Chemical breakdown of the biomolecules from food through metabolic reactions releases chemical energy, which is transformed into thermodynamic work. There are three main types of work within an organism: mechanical, chemical and osmotic. A cell performs osmotic work by separating solutes across a membrane, creating differences of concentration between two compartments. As many of these solutes are charged, a difference of electric potential is built between both sides of the membrane (the membrane potential, which is some kind of potential energy measured in volts), and while ions move through membranes, there are electric currents in living things.

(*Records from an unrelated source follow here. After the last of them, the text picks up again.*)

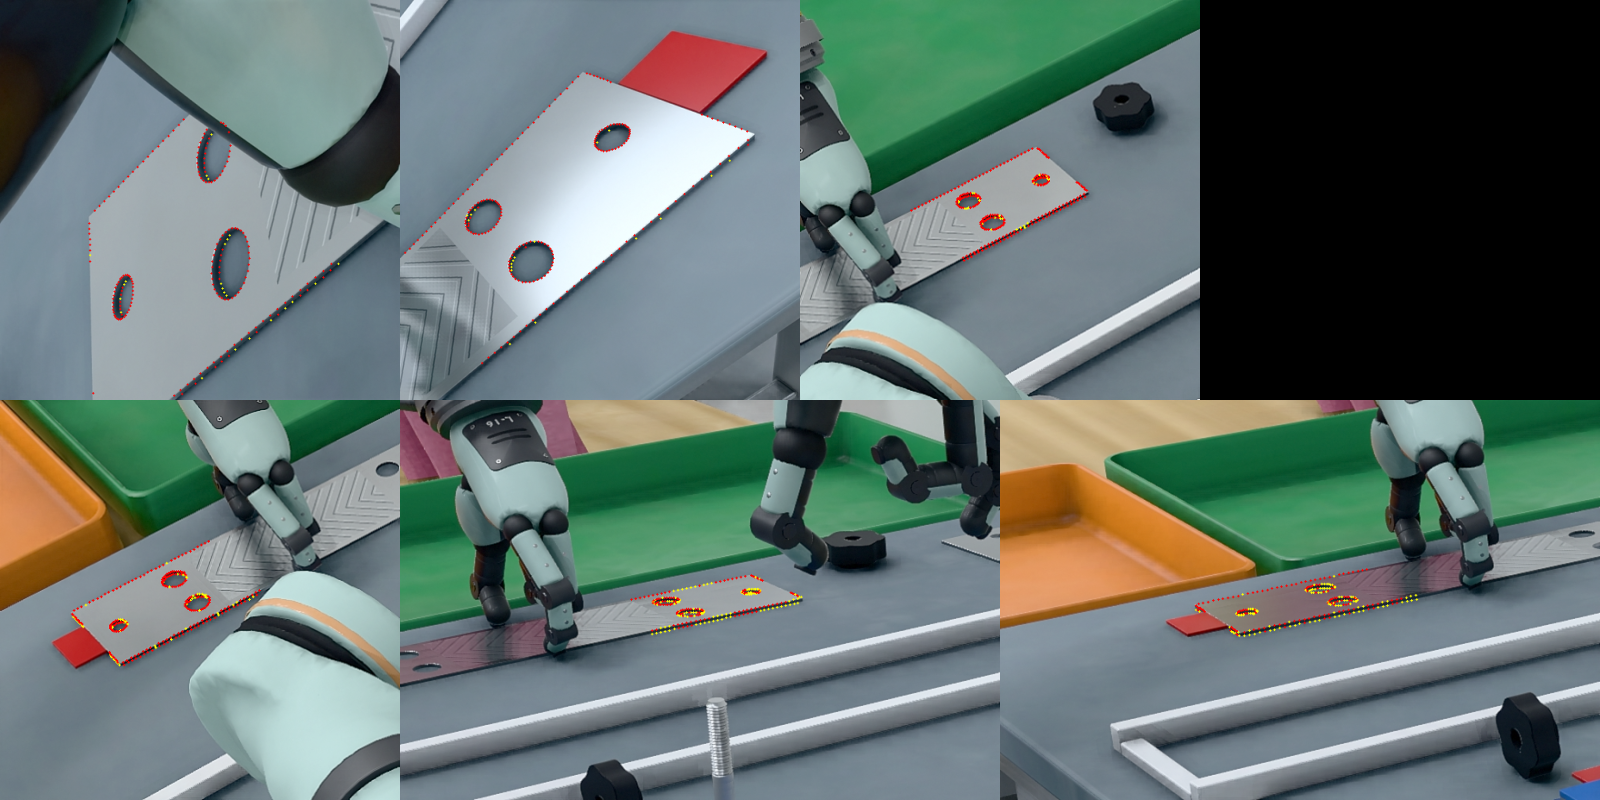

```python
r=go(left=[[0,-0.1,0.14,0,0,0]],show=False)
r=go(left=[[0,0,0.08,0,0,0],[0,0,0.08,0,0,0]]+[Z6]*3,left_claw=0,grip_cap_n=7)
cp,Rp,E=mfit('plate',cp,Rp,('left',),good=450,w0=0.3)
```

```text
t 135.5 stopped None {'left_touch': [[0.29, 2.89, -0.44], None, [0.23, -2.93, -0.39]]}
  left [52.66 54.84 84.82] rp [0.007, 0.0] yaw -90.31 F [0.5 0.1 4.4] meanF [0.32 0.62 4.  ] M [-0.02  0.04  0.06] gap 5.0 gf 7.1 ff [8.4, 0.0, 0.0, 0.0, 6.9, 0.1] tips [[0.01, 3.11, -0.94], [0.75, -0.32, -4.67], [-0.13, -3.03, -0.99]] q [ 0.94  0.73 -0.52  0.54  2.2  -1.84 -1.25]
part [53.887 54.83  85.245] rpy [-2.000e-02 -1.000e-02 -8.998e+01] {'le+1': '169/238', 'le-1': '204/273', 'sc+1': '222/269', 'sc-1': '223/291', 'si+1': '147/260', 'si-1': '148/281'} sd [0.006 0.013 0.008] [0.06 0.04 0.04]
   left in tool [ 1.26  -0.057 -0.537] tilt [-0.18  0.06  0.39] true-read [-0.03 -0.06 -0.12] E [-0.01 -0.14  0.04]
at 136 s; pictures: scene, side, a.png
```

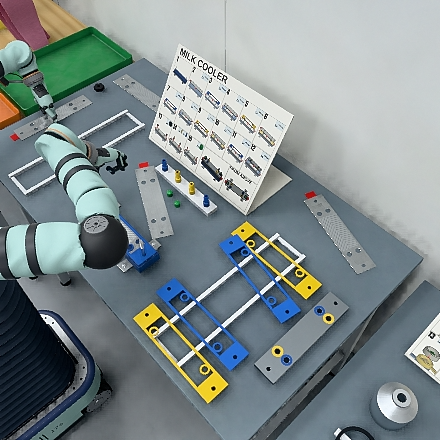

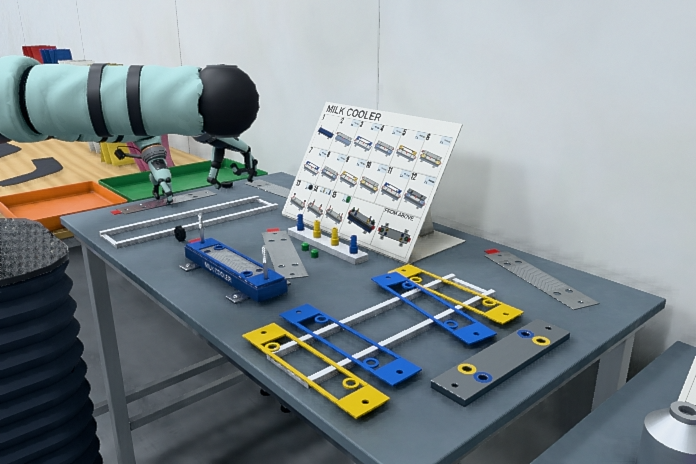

For example, a single neuron may have a membrane potential near to 100 mV, being negative inside in rest conditions. This value of electric potential is raised mainly from differences of concentration of K+ and Na+ inside and outisde of the plasma membrane, established by the exchange of these cations by a special type of enzyme (the Na+/K+ pump). However, when the neuron is activated by specific stimuli the potential changes by the movement of ions through channels and local electrical currents are recorded. The membrane potential level is very dynamic and sensitive to external and internal conditions of the body.

Not only neurons have electrical activity, but heart and muscle are electrically very active also. In fact every cell, human or not, has a membrane potential while being alive and it may change as a response of external conditions, among them, having food or not, and don't forget that foods like water and meat, are plenty of salts of Na+, K+, Cl-, etc.

There is no single step of transformation of heat into any other kind of energy in known living beings and the mere process of “food burnig” by metabolism is not followed by electrical variations in appreciable level.

Heat release is a by-product of the metabolic transformations inside our bodies, and heat transfer through blood vessels is the cause of the regular level of body temperature.

Finally, to have a battery from a body or tissue, you have to make sure that the differences of concentration of ions are maintained a time long enough to be useful. A nice example is plugging two wires of different metals to a potato, this will give you a modest electric potential that will be boosted if you bath the potato into an electrolyte solution with high conductivity.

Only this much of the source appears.